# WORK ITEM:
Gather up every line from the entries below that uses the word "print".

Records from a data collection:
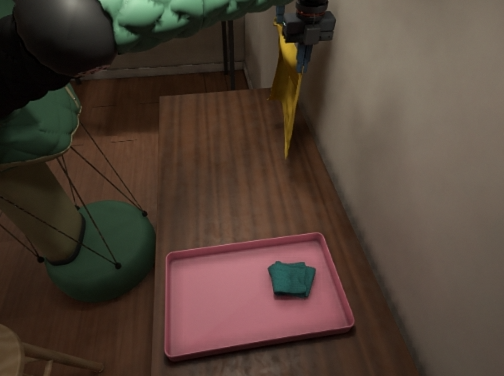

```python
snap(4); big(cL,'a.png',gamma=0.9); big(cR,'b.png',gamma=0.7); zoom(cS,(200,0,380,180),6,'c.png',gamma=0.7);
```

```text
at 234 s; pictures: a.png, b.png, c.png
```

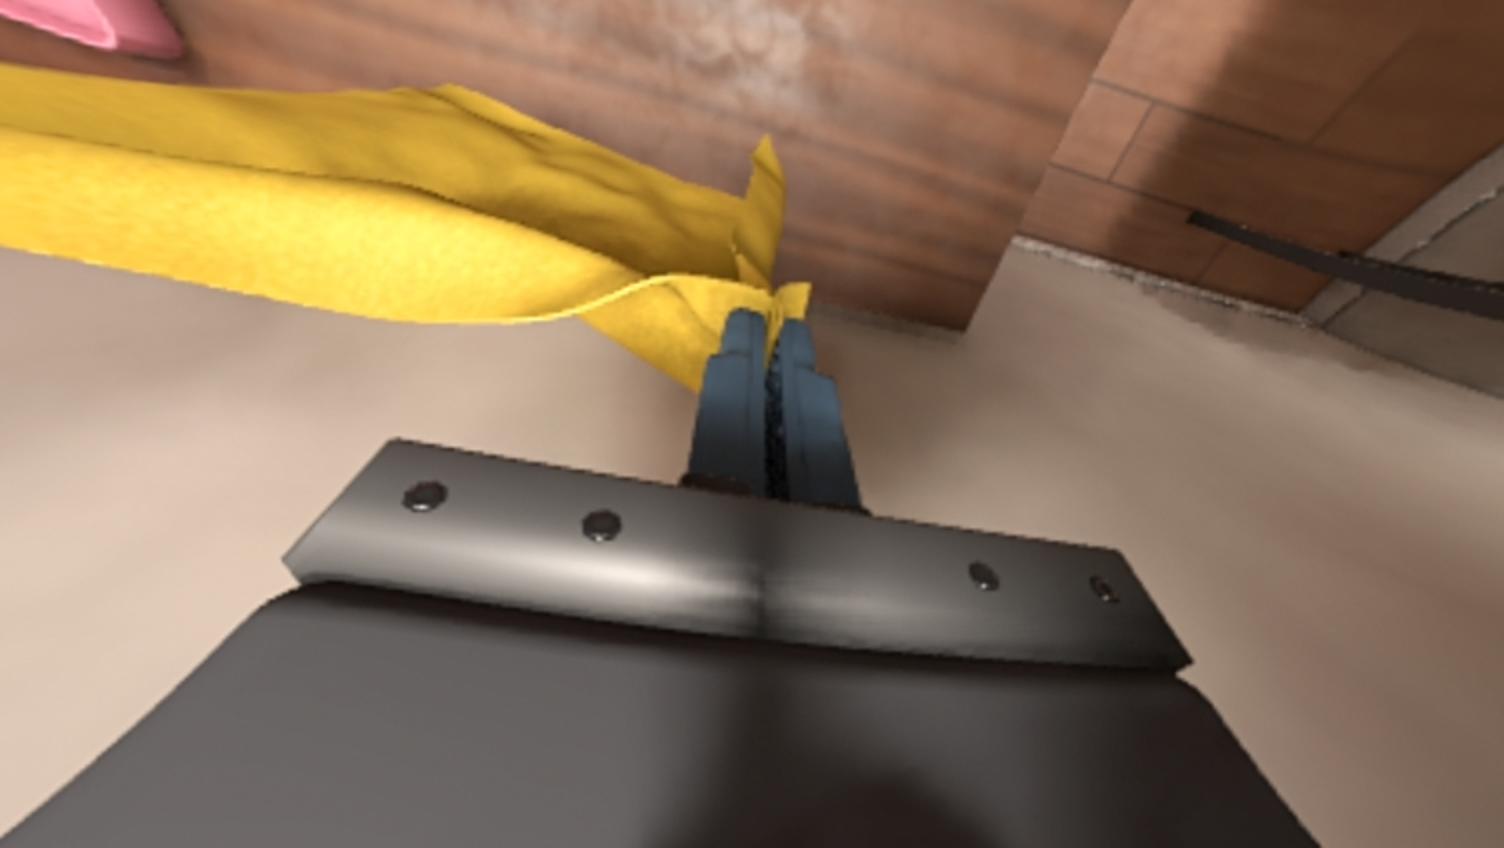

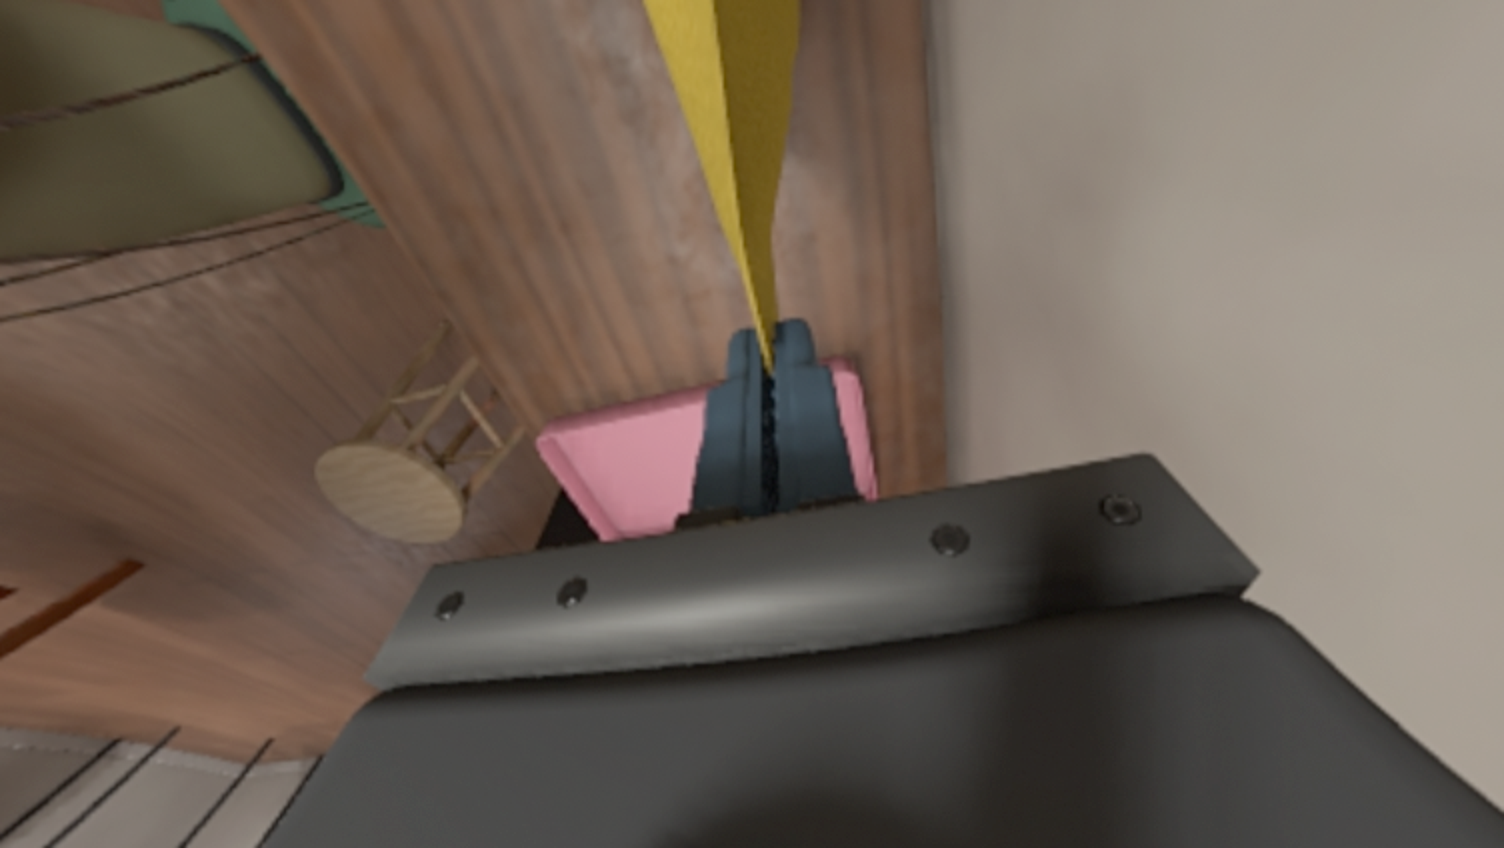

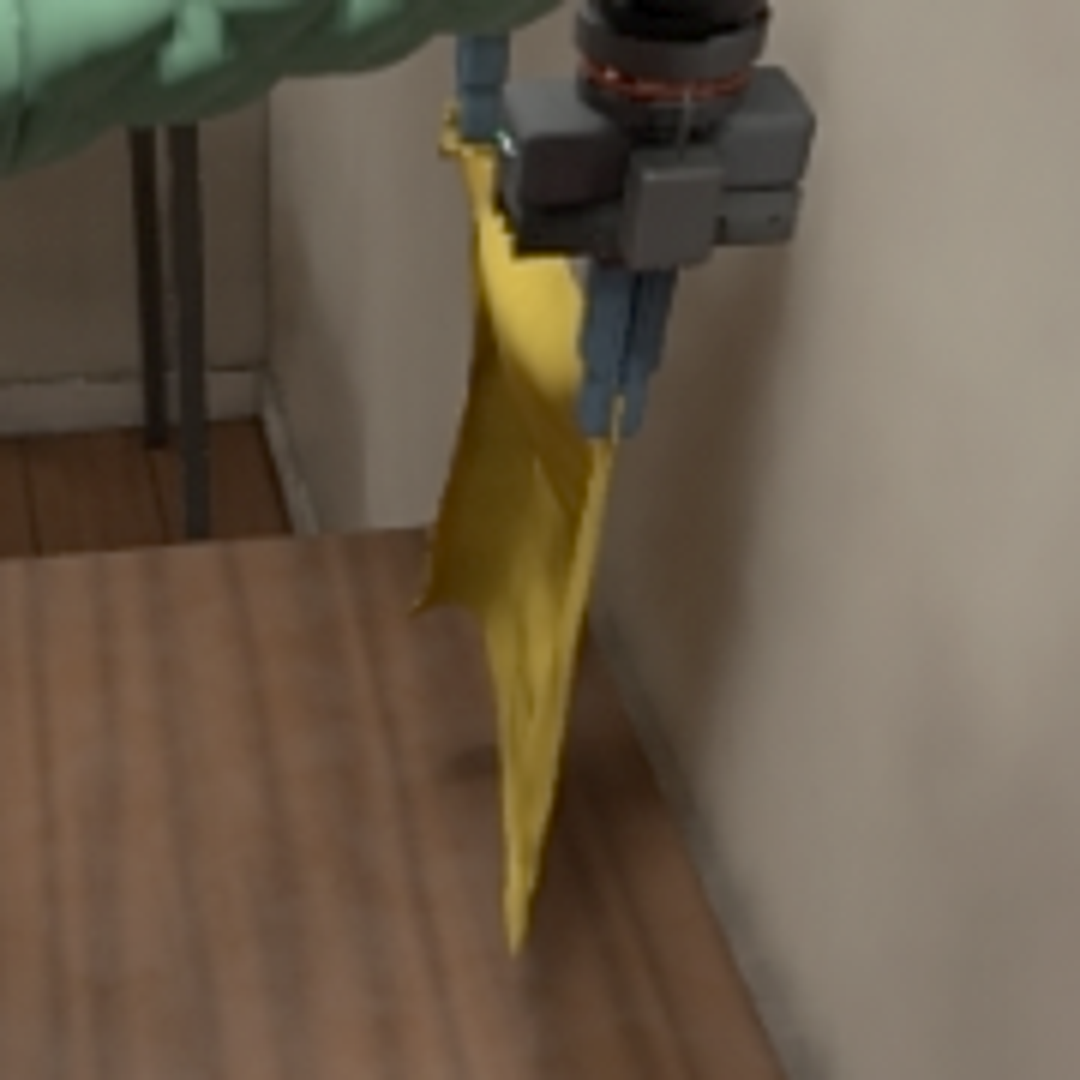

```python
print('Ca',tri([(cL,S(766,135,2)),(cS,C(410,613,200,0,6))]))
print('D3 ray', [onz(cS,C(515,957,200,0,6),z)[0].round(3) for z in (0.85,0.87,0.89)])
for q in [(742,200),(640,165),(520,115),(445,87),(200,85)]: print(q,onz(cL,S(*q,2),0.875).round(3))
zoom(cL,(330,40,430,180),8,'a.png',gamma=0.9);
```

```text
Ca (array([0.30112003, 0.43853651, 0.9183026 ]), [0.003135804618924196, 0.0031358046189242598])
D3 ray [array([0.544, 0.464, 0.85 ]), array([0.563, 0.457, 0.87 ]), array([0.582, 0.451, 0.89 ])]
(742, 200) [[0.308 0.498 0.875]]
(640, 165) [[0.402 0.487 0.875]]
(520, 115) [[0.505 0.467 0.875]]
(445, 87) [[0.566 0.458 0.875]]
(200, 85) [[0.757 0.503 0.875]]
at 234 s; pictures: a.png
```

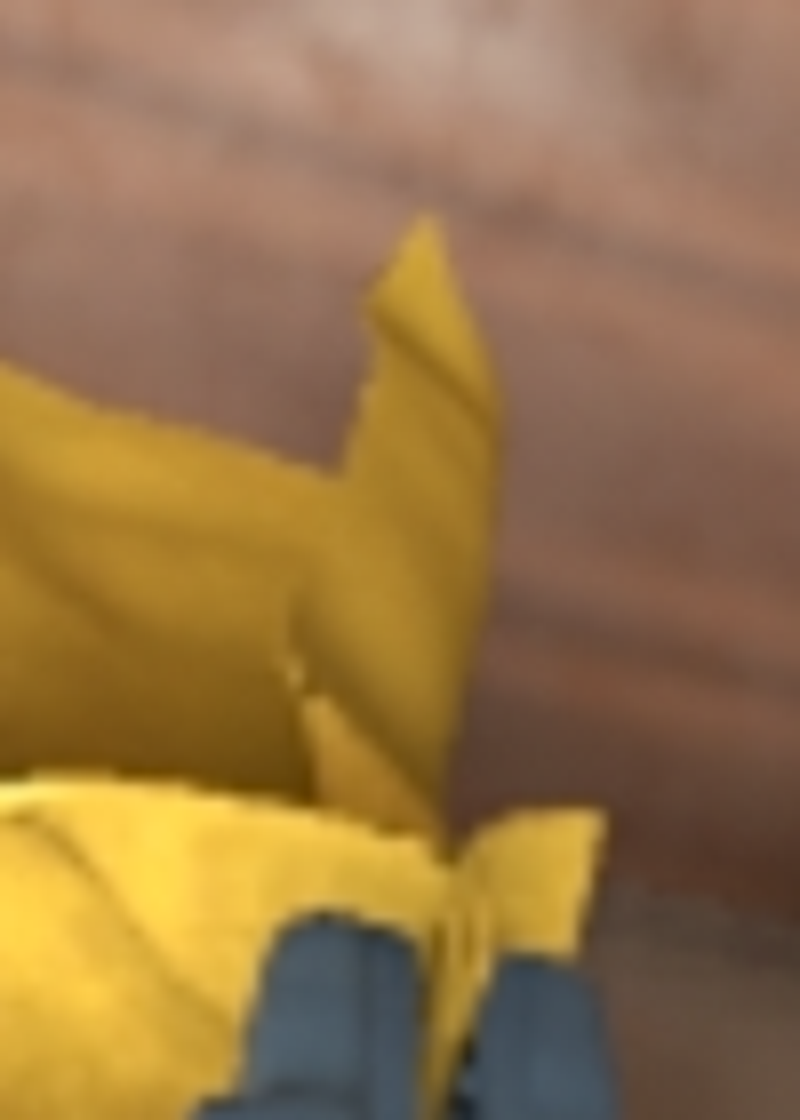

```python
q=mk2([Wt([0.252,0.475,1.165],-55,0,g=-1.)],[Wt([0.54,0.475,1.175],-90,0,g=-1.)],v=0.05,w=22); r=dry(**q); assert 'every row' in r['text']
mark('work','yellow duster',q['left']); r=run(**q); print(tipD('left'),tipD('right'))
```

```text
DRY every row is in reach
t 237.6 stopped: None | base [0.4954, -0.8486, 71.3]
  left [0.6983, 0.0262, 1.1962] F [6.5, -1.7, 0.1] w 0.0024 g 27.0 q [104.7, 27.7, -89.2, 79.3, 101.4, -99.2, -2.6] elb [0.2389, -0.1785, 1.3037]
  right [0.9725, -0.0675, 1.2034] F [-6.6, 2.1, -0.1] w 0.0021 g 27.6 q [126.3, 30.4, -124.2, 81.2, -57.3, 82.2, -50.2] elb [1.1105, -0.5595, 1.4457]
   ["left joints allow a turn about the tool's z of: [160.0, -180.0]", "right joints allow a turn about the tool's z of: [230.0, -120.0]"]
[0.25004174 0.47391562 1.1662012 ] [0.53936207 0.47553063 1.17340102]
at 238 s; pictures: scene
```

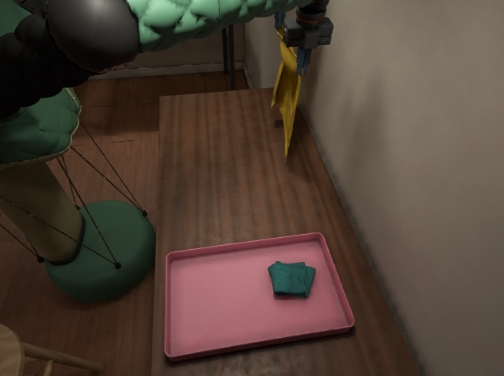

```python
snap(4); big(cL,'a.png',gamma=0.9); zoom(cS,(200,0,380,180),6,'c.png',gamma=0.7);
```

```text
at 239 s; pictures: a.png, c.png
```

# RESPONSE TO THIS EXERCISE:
print('Ca',tri([(cL,S(766,135,2)),(cS,C(410,613,200,0,6))]))
print('D3 ray', [onz(cS,C(515,957,200,0,6),z)[0].round(3) for z in (0.85,0.87,0.89)])
for q in [(742,200),(640,165),(520,115),(445,87),(200,85)]: print(q,onz(cL,S(*q,2),0.875).round(3))
mark('work','yellow duster',q['left']); r=run(**q); print(tipD('left'),tipD('right'))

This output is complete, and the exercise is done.